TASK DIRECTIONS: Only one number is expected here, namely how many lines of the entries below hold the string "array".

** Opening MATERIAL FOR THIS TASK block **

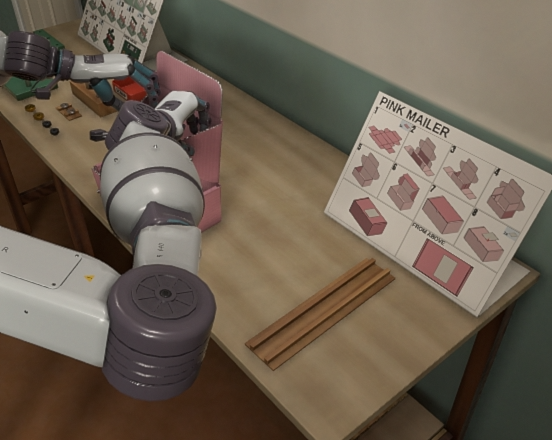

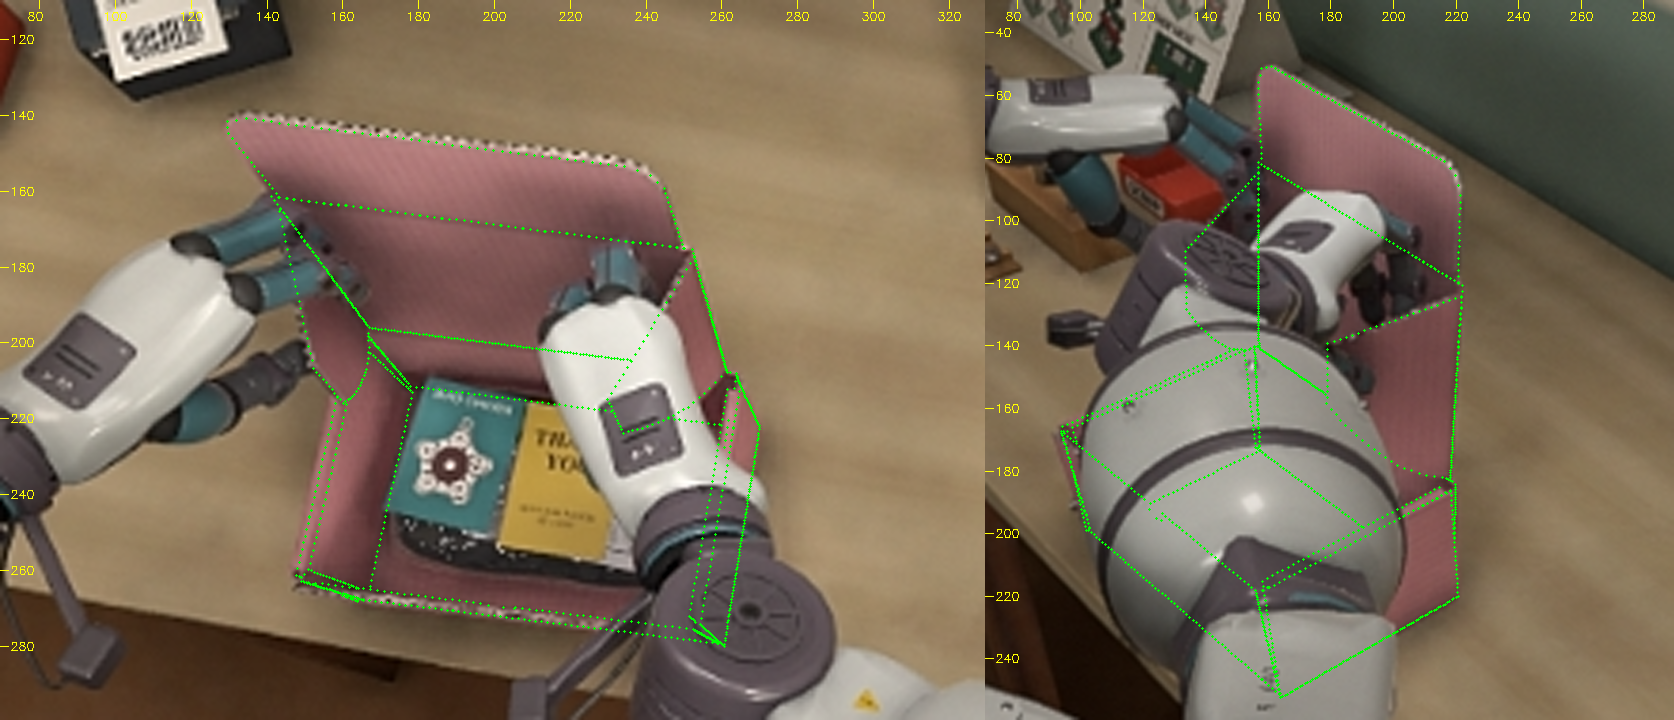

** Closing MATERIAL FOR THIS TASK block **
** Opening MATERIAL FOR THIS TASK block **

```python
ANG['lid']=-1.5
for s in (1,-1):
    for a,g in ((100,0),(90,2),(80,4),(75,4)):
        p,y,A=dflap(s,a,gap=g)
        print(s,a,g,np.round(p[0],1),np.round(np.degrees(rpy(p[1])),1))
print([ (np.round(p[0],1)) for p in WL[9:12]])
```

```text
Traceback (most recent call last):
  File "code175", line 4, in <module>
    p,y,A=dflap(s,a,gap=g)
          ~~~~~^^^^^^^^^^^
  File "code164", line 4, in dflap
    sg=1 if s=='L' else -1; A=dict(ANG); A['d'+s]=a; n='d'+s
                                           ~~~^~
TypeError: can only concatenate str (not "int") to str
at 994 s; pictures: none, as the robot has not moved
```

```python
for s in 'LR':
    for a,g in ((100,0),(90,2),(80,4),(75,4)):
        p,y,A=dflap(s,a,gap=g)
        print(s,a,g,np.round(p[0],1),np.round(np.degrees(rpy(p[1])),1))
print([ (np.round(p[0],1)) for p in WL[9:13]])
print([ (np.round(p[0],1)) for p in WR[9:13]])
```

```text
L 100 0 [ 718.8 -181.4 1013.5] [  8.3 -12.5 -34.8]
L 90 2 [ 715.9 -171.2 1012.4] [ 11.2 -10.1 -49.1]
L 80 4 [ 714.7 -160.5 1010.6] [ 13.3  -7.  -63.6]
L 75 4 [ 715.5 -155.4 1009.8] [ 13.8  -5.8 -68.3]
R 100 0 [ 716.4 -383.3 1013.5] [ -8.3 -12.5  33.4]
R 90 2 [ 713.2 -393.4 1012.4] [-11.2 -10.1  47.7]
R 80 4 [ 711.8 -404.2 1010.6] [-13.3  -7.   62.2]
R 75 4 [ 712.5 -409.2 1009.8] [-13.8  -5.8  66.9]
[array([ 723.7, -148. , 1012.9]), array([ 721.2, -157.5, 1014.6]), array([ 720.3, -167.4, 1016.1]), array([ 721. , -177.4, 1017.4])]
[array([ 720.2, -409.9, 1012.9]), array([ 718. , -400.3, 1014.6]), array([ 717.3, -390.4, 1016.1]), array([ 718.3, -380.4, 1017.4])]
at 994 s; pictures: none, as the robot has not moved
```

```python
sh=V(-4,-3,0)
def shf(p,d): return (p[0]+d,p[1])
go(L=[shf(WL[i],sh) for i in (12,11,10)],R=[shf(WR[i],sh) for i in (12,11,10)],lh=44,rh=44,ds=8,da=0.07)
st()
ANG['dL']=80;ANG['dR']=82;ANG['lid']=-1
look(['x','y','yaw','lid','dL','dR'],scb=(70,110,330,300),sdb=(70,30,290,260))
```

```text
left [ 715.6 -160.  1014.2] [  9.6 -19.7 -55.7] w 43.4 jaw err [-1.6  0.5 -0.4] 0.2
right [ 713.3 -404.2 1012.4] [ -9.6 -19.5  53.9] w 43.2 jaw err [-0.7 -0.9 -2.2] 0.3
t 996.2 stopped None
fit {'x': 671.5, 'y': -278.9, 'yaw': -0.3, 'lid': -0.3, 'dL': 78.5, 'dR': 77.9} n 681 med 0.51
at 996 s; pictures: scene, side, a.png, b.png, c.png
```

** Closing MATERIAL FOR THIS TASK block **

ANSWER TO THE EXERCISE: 2